In 1993, Ribeiro became Music Director of the Orquestra de Câmera de Blumenau (Brazil) which would last until 2000, including a tour to Germany. During this time he also held the position of Music Director for the Orquestra Sinfônica de Porto Alegre (Brazil) (1995–1998).

In 2006, in the United States, Ribeiro was a Guest Conductor of the University of Denver's Lamont Symphony Orchestra, Adjunct Conductor of the Denver Young Artists Orchestra, conductor of Elkart Symphony Orchestra and Musica Sacra Chamber Orchestra, and Special Guest Conductor of the Denver Philharmonic for the 2006/07 season.

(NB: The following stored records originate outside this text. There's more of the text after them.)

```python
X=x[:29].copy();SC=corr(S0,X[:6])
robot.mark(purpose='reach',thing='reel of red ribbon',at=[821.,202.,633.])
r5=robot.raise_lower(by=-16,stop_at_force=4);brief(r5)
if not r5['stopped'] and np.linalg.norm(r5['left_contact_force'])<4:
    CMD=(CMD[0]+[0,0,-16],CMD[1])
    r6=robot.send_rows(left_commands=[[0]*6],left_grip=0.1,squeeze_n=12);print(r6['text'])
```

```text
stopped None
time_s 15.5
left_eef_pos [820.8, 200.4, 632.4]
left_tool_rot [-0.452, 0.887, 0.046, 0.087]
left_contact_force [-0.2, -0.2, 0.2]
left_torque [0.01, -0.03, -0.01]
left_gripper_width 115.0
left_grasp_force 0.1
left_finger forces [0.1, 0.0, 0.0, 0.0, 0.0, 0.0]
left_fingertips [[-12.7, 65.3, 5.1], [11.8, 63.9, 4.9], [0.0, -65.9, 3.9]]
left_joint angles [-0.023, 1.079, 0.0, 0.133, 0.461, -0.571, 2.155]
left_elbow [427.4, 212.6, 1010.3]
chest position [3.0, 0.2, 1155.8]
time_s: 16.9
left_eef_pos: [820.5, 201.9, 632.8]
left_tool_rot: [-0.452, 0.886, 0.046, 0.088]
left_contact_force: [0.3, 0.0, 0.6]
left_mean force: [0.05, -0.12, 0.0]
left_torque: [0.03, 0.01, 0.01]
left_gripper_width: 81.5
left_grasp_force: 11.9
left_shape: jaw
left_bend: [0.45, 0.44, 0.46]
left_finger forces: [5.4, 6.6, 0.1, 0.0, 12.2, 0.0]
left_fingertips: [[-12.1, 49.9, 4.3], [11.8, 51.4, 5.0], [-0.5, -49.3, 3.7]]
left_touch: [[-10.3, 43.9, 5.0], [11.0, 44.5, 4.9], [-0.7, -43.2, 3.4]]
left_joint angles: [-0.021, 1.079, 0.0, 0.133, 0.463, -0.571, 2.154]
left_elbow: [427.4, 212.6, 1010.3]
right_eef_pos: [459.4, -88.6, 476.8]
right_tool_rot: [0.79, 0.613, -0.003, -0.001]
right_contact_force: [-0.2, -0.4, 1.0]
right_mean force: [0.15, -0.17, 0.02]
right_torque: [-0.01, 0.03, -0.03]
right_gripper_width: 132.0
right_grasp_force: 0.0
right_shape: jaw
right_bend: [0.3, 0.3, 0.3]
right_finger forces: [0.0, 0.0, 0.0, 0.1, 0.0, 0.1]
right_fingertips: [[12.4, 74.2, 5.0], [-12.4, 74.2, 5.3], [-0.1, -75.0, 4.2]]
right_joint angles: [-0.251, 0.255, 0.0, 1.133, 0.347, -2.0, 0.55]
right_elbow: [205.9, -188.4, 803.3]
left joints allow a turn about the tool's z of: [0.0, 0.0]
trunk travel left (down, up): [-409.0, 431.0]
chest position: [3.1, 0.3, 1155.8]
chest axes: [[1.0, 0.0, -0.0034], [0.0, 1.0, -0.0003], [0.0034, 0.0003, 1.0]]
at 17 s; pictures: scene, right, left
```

Ribeiro has also conducted the following orchestras:

- Orquestra Metropolitana de Lisboa (1997)
- Orchestra Filarmonica di Torino (Italy) (1997)
- Rousse Philharmonic Orchestra (Bulgaria) (1988)
- Orquesta Sinfónica Nacional (México D.F.) (1998)
- Orquestra Sinfônica do Paraná (Brazil) and Orquestra Sinfônica de Minas Gerais (Brazil) (1997, 2000, 2002)
- Orquesta del SODRE (Uruguay) (2003, 2004, 2006)
- Deutsche Kammerakademie (Germany) (2007)

=== Teaching ===

Since 1984, Cláudio has worked as a lecturer at the Rio Grande do Sul Federal University (Brazil). In 1999, he pioneered a project intended for young musicians named International Music Assemblage, with a goal to achieve worldwide peace through music. He is currently guest conducting, and president of Instituto Musica, a non-governmental Brazilian institution dedicated to promoting music and culture.

He also participates in juries of international competitions such as the Guitar Competition of Alessandria (Italy -1998).

=== Composing ===

Ribeiro is also a composer, and his works have been published by Goldberg Editions.

=== Collaborations ===

Claudio has had the privilege of working with artists including: Raina Kabaiwanska (Italy, 1988), Katia Ricciarelli (Italy, 1988), Renato Bruson (Italy, 1988), Lucio Gallo (Italy, 1988), Mischa Maisky (Brazil, 1996), Ingrid Haebler (Brazil, 1996), Hagai Shaham (Brazil, 1997), Nelson Freire (Brazil, 1995), Montserrat Caballe (Brazil, 1998), Kiri Te Kanawa (Brazil, 2007).

==Discography==

Ribeiro's musical directions can be heard on the following recordings:
- Blumenau Chamber Orchestra – Music of Ástor Piazzolla (1994)
- Guest Conductor - Music of Bruno Kiefer (1986)
- Porto Alegre Symphony Orchestra - New Music of Rio Grande do Sul (1998)
- Guest Artist – Bach 150 Years (1985)
- Guest Artist - Music from the 16th and 17th Centuries (1986)
Ribeiro has also been featured in several exclusive recitals for broadcast:
- Bavarian Broadcast (Germany) (1993)
- RAI (Milan) (1988)
- Newman Center (Denver) (2007–2008)

==Awards==

- Medal for Merit – Federal University of Brazil – 1978
- City Council Award – Libres (Argentina) – 1992
- Outstanding Guest Conductor – Eastern Illinois University - 1997
- Outstanding Artist – Porto Alegre Friends Association (2003)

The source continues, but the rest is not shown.